Kelly Cates explains why Roy Keane and Graeme Souness are so critical of players
'They see the game in the same way'
Kelly Cates has explained why she believes Roy Keane and Graeme Souness can be quite critical of players when on punditry duty.
The Sky Sports presenter regularly works with the pair, and she believes that they share a similar outlook on football.
Cates said that Keane and Souness are very driven and cannot accept when modern players do not appear to match their attitude to the sport.
"They see the game in the same way. The same things make them roll their eyes, the same things annoy them and they enjoy the same sort of things about games as well.
"I think it just comes from being really driven. I think that, sometimes, a lot of the really harsh criticism that comes from both of them is frustration because they love the game so much.
"They appreciated their chance to play it at the highest level so much," the Sky Sports presenter continued.
"It wouldn’t occur to them to turn up and not absolutely go flying into everything that they could do, and at times crossing the line when they did that.
"They find it just unfathomable that somebody would not have that same attitude.
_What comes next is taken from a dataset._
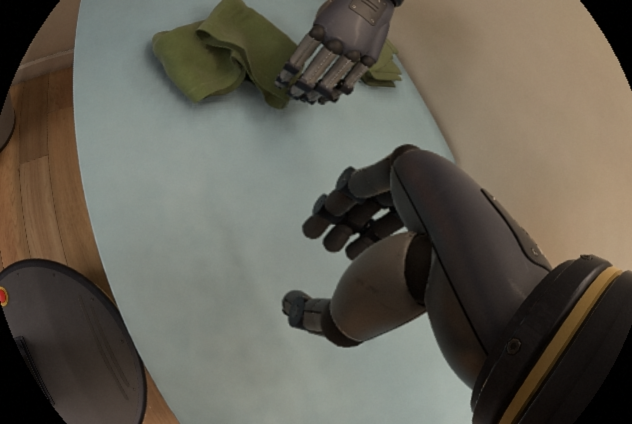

They just don’t understand it."
It is no surprise that Keane and Souness take a similar approach to punditry and share similar views on the sport. The pair had comparable playing careers.
Souness was the best midfielder in England during the 1980s and captain of Liverpool during their most successful years.
The Scot was a tough-tackling, intelligent midfielder with an eye for a pass who excelled at the highest level of the sport for over a decade.
While Keane was the best midfielder in England in the 1990s and captain of Manchester United during their most successful years.
The Irishman was a tough-tackling, intelligent midfielder with an eye for a pass who excelled at the highest level of the sport for over a decade.
Both also had mixed records in management. Souness and Keane appeared to find it difficult to relate to players who were not as good at football, or determined, as they were as players.
It is no surprise that they share a similar outlook as pundits.